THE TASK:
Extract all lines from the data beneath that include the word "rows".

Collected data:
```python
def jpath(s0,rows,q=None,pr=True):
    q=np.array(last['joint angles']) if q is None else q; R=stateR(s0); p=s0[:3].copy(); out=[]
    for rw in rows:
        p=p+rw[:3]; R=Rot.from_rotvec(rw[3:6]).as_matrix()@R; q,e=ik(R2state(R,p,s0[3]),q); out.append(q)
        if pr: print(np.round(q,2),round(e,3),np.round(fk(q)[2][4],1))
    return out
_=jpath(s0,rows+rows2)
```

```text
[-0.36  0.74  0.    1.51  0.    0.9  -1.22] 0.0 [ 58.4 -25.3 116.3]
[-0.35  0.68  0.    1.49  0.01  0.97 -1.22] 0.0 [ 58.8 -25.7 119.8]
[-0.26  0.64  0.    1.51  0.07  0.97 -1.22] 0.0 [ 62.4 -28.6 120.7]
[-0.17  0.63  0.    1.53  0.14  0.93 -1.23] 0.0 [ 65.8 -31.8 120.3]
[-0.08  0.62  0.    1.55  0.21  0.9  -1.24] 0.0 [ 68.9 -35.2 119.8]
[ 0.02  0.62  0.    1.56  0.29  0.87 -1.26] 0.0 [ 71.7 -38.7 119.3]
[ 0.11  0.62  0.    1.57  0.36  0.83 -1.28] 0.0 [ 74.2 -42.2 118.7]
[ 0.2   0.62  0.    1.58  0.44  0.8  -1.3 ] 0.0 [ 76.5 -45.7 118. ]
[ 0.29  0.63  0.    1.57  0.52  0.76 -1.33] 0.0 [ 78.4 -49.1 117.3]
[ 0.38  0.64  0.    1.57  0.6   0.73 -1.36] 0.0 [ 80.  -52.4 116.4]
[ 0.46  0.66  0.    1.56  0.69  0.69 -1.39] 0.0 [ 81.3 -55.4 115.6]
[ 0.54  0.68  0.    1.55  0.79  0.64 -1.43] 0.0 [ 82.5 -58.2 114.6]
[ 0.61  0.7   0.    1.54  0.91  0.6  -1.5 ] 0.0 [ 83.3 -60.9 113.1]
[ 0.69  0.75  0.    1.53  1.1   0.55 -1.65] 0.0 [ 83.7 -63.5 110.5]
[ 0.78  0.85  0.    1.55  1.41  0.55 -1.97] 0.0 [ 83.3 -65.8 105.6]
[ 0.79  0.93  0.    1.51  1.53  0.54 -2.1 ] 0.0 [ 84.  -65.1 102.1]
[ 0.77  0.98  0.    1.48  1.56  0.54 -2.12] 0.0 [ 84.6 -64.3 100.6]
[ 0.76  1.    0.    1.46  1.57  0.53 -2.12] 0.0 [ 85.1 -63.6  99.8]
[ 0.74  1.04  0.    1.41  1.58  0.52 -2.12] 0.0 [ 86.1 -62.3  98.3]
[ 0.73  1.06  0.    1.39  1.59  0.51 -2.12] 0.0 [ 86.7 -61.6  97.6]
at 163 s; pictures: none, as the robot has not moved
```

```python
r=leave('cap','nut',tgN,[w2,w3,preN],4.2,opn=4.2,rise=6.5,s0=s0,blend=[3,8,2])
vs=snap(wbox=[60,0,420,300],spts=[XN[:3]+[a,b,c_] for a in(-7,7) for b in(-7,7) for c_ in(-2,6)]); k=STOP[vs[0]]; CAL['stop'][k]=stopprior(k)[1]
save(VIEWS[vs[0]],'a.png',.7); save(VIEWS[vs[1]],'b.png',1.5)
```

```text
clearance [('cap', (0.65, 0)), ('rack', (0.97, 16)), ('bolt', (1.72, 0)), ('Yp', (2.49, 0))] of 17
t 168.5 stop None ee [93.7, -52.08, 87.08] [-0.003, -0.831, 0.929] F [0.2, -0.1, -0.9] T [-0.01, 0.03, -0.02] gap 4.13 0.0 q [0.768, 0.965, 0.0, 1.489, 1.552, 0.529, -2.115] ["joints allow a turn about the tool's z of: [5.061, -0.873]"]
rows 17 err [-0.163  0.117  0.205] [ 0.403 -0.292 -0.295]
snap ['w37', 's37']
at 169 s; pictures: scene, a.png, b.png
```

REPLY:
def jpath(s0,rows,q=None,pr=True):
    for rw in rows:
_=jpath(s0,rows+rows2)
rows 17 err [-0.163  0.117  0.205] [ 0.403 -0.292 -0.295]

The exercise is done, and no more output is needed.